ABOLITION DU DISCERNEMENT ET IRRESPONSABILITE PENALE EN CAS DE CONSOMMATION DE DROGUE OU D'ALCOOL

Lorsque des personnes consomment de la drogue ou de l'alcool et commettent une infraction pénale, cette infraction est par principe poursuivie et condamnée avec circonstances aggravantes liées à la prise d'alcool ou de drogue.

Aussi, la peine pénale prononcée est supérieure à ce qu'elle aurait du / pu être en l'absence de prise de drogue ou alcool.

Toutefois, la Cour de cassation semble revenir sur cette position dans un arrêt du 14 avril 2021 (Chambre Criminelle, n° 20-80.135)

LES FAITS :

Le 4 avril 2017 à 5 heures 35, des fonctionnaires de police du 11ème arrondissement de Paris sont intervenus au domicile de la famille X., à la suite d’un appel téléphonique avertissant que cette famille était victime d’une séquestration. Après avoir forcé la porte, les policiers ont interpellé M. Y dans la pièce principale, en train de réciter des versets du Coran.

Dans le même temps, les policiers ont découvert le corps sans vie d’une femme, Mme Z. Les premiers éléments ont montré qu’elle était tombée du balcon d’un appartement situé dans l’immeuble contigu.

Une information judiciaire a été ouverte le 14 avril 2017 des chefs d’homicide volontaire et d’arrestation, enlèvement, détention ou séquestration avec absence de libération volontaire avant le septième jour.

Les juges d’instruction ont estimé qu’il existait contre M. Y, d’une part, des charges suffisantes d’avoir commis les faits d’homicide volontaire et de séquestration qui lui étaient reprochés et d’autre part, des raisons plausibles d’appliquer le principe de l'irresponsabilité pénale dans la mesure où il avait consommé très régulièrement du Cannabis, ce qui avait entraîné un trouble psychique ou neuropsychique ayant aboli son discernement.

La Cour de cassation a été saisie et a dû se prononcer sur la question de savoir si une personne auteur d'une infraction pénale peut échapper à sa responsabilité pénale si, lors des faits, il avait consommé de la drogue ou de l'alcool à l'origine de l'abolition de son discernement.

RAPPEL :

Article 122-1 du code pénal dispose que n'est pas pénalement responsable la personne qui était atteinte, au moment des faits, d'un trouble psychique ou neuropsychique ayant aboli son discernement ou le contrôle de ses actes.

REPONSE DE LA COUR :

Les dispositions de l’article 122-1 du code pénal, ne distinguent pas selon l’origine du trouble psychique ayant conduit à l’abolition de ce discernement (prise de drogue, prise d'alcool, névrose, psychose etc).
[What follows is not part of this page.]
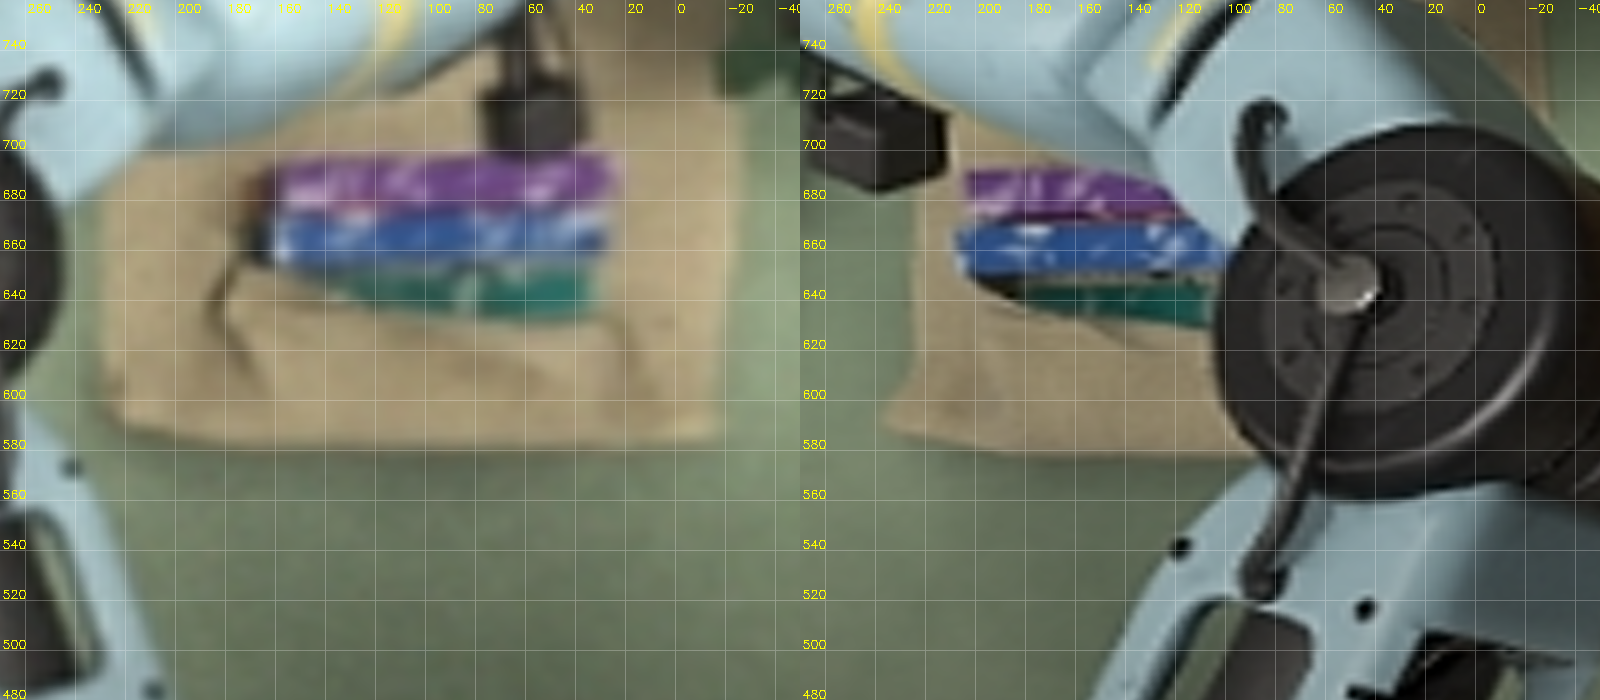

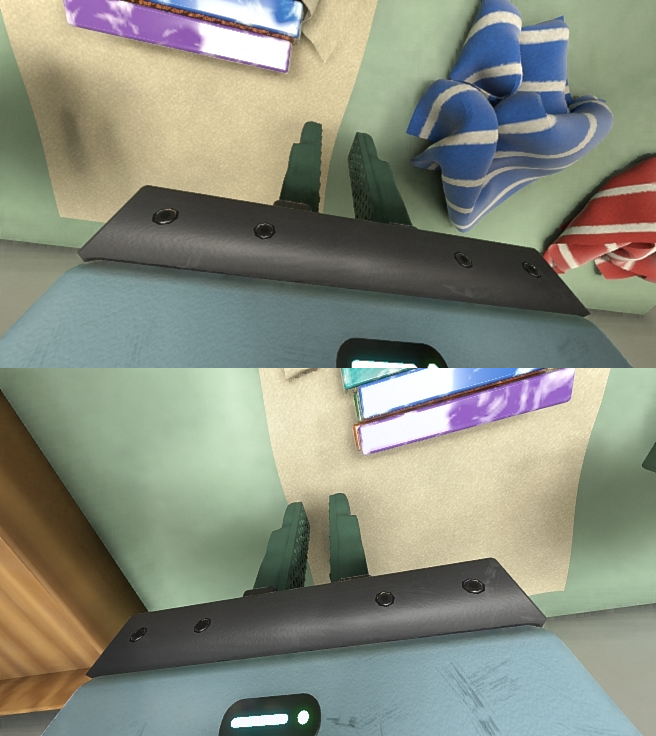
Cela signifie que puisque la loi française qui précise pas les cas possibles d'abolition du discernement pour lesquels l'irresponsabilité pénale peut être prononcée, le Juge ne peut pas écarter cette irresponsabilité pénale, faute de support juridique.

Aussi, quand bien même l'auteur, dont le discernement a été aboli, aurait commis une faute puisque l'abolition découle d'une prise de drogue ou d'alcool, le Juge ne peut pas le déclarer responsable et doit prononcer son irresponsabilité pénale.

Les juges indiquent en effet dans cette affaire que :

  • la circonstance que cette bouffée délirante soit d’origine exotoxique et due à la consommation régulière de cannabis, ne fait pas obstacle à ce que soit reconnue l’existence d’un trouble psychique ou neuropsychique ayant aboli son discernement ou le contrôle de ses actes.
  • la chambre de l’instruction a exposé les motifs pour lesquels elle a déclaré qu’il était irresponsable pénalement en raison d’un trouble psychique ou neuro-psychique ayant aboli son discernement ou le contrôle de ses actes au moment des faits.
  • les dispositions de l’article 122-1, alinéa 1er, du code pénal, ne distinguent pas selon l’origine du trouble psychique ayant conduit à l’abolition de ce discernement.

ATTENTION :

Il est important de préciser que l'irresponsabilité pénale ne découle pas de la prise de drogue ou d'alcool mais bien du fait que cette prise a été à l'origine d'un trouble psychique ou neuropsychique ayant eu pour conséquence d'abolir le discernement lors de la réalisation de l'infraction.

MAIS POSSIBLE REPARATION DES DOMMAGES DES VICTIMES SUR LE PLAN CIVIL

Pour rassurer les victimes, l'article 414-3 du code civil dispose que celui qui a causé un dommage à autrui alors qu'il était sous l'empire d'un trouble mental n'en est pas moins obligé à réparation.

Cela signifie que, quand bien même l'auteur d'une infraction serait pénalement irresponsable, la victime pourrait tout de même obtenir réparation via la voie civile.